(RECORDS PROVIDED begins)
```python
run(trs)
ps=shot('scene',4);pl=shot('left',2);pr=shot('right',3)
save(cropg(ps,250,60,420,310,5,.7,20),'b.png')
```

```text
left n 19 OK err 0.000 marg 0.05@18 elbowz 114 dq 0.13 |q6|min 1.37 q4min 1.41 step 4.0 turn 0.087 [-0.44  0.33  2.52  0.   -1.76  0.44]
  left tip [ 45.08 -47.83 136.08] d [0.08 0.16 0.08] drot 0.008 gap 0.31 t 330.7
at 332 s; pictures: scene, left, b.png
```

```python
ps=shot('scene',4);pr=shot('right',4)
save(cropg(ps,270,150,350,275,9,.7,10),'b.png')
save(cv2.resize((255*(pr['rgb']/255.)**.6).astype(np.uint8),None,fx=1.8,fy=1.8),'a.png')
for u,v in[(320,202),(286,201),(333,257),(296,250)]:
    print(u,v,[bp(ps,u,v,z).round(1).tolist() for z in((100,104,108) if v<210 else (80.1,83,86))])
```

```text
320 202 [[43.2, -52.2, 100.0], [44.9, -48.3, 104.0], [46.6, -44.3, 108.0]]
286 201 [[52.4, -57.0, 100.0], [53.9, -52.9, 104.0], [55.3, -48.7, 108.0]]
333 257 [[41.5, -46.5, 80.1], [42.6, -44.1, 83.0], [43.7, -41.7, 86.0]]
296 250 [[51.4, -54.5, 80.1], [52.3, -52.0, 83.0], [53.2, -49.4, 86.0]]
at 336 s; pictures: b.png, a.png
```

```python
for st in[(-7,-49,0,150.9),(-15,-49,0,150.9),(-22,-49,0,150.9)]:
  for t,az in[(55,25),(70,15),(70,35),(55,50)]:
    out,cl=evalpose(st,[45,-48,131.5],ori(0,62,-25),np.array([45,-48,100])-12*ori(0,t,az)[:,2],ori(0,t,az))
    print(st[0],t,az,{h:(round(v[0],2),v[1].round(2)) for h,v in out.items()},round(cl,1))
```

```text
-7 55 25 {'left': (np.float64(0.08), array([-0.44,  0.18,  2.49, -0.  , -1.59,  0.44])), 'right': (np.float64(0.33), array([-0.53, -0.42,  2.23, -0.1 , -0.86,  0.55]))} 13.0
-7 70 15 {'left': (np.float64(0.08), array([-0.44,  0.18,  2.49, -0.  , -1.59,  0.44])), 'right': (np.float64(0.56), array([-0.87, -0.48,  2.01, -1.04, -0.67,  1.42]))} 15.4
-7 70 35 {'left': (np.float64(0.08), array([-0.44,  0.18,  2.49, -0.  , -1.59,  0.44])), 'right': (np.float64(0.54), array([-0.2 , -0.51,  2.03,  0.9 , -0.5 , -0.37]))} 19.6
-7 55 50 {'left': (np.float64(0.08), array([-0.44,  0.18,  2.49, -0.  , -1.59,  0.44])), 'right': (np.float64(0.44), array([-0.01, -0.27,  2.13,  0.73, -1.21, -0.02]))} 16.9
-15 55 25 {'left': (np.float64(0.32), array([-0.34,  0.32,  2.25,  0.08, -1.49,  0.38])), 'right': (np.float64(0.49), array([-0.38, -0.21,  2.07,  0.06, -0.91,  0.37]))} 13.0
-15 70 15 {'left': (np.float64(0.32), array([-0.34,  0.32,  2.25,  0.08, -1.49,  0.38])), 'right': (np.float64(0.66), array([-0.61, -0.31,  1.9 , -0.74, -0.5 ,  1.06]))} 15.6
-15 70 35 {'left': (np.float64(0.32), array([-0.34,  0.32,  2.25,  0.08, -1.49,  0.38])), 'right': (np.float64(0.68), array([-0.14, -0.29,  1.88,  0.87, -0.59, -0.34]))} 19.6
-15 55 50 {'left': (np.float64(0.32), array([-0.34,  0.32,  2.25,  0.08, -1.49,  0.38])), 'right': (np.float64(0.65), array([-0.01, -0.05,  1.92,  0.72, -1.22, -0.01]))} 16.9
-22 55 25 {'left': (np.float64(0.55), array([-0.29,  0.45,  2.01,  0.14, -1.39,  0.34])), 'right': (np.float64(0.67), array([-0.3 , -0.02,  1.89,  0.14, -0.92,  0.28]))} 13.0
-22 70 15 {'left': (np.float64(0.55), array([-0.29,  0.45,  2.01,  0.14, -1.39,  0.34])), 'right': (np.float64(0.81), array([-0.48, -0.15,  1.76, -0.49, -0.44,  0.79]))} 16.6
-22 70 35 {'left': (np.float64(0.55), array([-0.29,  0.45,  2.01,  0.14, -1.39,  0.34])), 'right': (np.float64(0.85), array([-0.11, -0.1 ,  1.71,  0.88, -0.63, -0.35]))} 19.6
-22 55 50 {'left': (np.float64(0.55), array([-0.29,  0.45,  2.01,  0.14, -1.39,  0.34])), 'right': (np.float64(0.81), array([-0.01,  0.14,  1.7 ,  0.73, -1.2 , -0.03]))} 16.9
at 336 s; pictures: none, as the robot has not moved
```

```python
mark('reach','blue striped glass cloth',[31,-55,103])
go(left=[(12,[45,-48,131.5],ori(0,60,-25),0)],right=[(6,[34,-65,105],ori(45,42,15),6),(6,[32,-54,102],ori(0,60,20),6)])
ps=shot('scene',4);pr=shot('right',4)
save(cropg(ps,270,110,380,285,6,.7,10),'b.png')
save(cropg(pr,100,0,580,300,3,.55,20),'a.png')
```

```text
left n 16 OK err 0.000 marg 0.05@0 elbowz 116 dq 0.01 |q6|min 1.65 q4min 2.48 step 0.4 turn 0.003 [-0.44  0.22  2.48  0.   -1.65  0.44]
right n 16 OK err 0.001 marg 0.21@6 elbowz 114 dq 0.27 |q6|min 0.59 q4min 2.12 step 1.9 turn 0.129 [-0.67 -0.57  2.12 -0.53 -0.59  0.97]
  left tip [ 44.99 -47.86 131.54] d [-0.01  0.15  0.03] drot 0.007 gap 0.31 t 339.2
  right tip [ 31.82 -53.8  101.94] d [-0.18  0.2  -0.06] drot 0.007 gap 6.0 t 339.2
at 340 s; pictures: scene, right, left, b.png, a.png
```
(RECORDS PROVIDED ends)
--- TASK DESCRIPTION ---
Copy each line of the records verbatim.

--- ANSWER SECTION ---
```python
run(trs)
ps=shot('scene',4);pl=shot('left',2);pr=shot('right',3)
save(cropg(ps,250,60,420,310,5,.7,20),'b.png')
```

```text
left n 19 OK err 0.000 marg 0.05@18 elbowz 114 dq 0.13 |q6|min 1.37 q4min 1.41 step 4.0 turn 0.087 [-0.44  0.33  2.52  0.   -1.76  0.44]
  left tip [ 45.08 -47.83 136.08] d [0.08 0.16 0.08] drot 0.008 gap 0.31 t 330.7
at 332 s; pictures: scene, left, b.png
```

```python
ps=shot('scene',4);pr=shot('right',4)
save(cropg(ps,270,150,350,275,9,.7,10),'b.png')
save(cv2.resize((255*(pr['rgb']/255.)**.6).astype(np.uint8),None,fx=1.8,fy=1.8),'a.png')
for u,v in[(320,202),(286,201),(333,257),(296,250)]:
    print(u,v,[bp(ps,u,v,z).round(1).tolist() for z in((100,104,108) if v<210 else (80.1,83,86))])
```

```text
320 202 [[43.2, -52.2, 100.0], [44.9, -48.3, 104.0], [46.6, -44.3, 108.0]]
286 201 [[52.4, -57.0, 100.0], [53.9, -52.9, 104.0], [55.3, -48.7, 108.0]]
333 257 [[41.5, -46.5, 80.1], [42.6, -44.1, 83.0], [43.7, -41.7, 86.0]]
296 250 [[51.4, -54.5, 80.1], [52.3, -52.0, 83.0], [53.2, -49.4, 86.0]]
at 336 s; pictures: b.png, a.png
```

```python
for st in[(-7,-49,0,150.9),(-15,-49,0,150.9),(-22,-49,0,150.9)]:
  for t,az in[(55,25),(70,15),(70,35),(55,50)]:
    out,cl=evalpose(st,[45,-48,131.5],ori(0,62,-25),np.array([45,-48,100])-12*ori(0,t,az)[:,2],ori(0,t,az))
    print(st[0],t,az,{h:(round(v[0],2),v[1].round(2)) for h,v in out.items()},round(cl,1))
```

```text
-7 55 25 {'left': (np.float64(0.08), array([-0.44,  0.18,  2.49, -0.  , -1.59,  0.44])), 'right': (np.float64(0.33), array([-0.53, -0.42,  2.23, -0.1 , -0.86,  0.55]))} 13.0
-7 70 15 {'left': (np.float64(0.08), array([-0.44,  0.18,  2.49, -0.  , -1.59,  0.44])), 'right': (np.float64(0.56), array([-0.87, -0.48,  2.01, -1.04, -0.67,  1.42]))} 15.4
-7 70 35 {'left': (np.float64(0.08), array([-0.44,  0.18,  2.49, -0.  , -1.59,  0.44])), 'right': (np.float64(0.54), array([-0.2 , -0.51,  2.03,  0.9 , -0.5 , -0.37]))} 19.6
-7 55 50 {'left': (np.float64(0.08), array([-0.44,  0.18,  2.49, -0.  , -1.59,  0.44])), 'right': (np.float64(0.44), array([-0.01, -0.27,  2.13,  0.73, -1.21, -0.02]))} 16.9
-15 55 25 {'left': (np.float64(0.32), array([-0.34,  0.32,  2.25,  0.08, -1.49,  0.38])), 'right': (np.float64(0.49), array([-0.38, -0.21,  2.07,  0.06, -0.91,  0.37]))} 13.0
-15 70 15 {'left': (np.float64(0.32), array([-0.34,  0.32,  2.25,  0.08, -1.49,  0.38])), 'right': (np.float64(0.66), array([-0.61, -0.31,  1.9 , -0.74, -0.5 ,  1.06]))} 15.6
-15 70 35 {'left': (np.float64(0.32), array([-0.34,  0.32,  2.25,  0.08, -1.49,  0.38])), 'right': (np.float64(0.68), array([-0.14, -0.29,  1.88,  0.87, -0.59, -0.34]))} 19.6
-15 55 50 {'left': (np.float64(0.32), array([-0.34,  0.32,  2.25,  0.08, -1.49,  0.38])), 'right': (np.float64(0.65), array([-0.01, -0.05,  1.92,  0.72, -1.22, -0.01]))} 16.9
-22 55 25 {'left': (np.float64(0.55), array([-0.29,  0.45,  2.01,  0.14, -1.39,  0.34])), 'right': (np.float64(0.67), array([-0.3 , -0.02,  1.89,  0.14, -0.92,  0.28]))} 13.0
-22 70 15 {'left': (np.float64(0.55), array([-0.29,  0.45,  2.01,  0.14, -1.39,  0.34])), 'right': (np.float64(0.81), array([-0.48, -0.15,  1.76, -0.49, -0.44,  0.79]))} 16.6
-22 70 35 {'left': (np.float64(0.55), array([-0.29,  0.45,  2.01,  0.14, -1.39,  0.34])), 'right': (np.float64(0.85), array([-0.11, -0.1 ,  1.71,  0.88, -0.63, -0.35]))} 19.6
-22 55 50 {'left': (np.float64(0.55), array([-0.29,  0.45,  2.01,  0.14, -1.39,  0.34])), 'right': (np.float64(0.81), array([-0.01,  0.14,  1.7 ,  0.73, -1.2 , -0.03]))} 16.9
at 336 s; pictures: none, as the robot has not moved
```

```python
mark('reach','blue striped glass cloth',[31,-55,103])
go(left=[(12,[45,-48,131.5],ori(0,60,-25),0)],right=[(6,[34,-65,105],ori(45,42,15),6),(6,[32,-54,102],ori(0,60,20),6)])
ps=shot('scene',4);pr=shot('right',4)
save(cropg(ps,270,110,380,285,6,.7,10),'b.png')
save(cropg(pr,100,0,580,300,3,.55,20),'a.png')
```

```text
left n 16 OK err 0.000 marg 0.05@0 elbowz 116 dq 0.01 |q6|min 1.65 q4min 2.48 step 0.4 turn 0.003 [-0.44  0.22  2.48  0.   -1.65  0.44]
right n 16 OK err 0.001 marg 0.21@6 elbowz 114 dq 0.27 |q6|min 0.59 q4min 2.12 step 1.9 turn 0.129 [-0.67 -0.57  2.12 -0.53 -0.59  0.97]
  left tip [ 44.99 -47.86 131.54] d [-0.01  0.15  0.03] drot 0.007 gap 0.31 t 339.2
  right tip [ 31.82 -53.8  101.94] d [-0.18  0.2  -0.06] drot 0.007 gap 6.0 t 339.2
at 340 s; pictures: scene, right, left, b.png, a.png
```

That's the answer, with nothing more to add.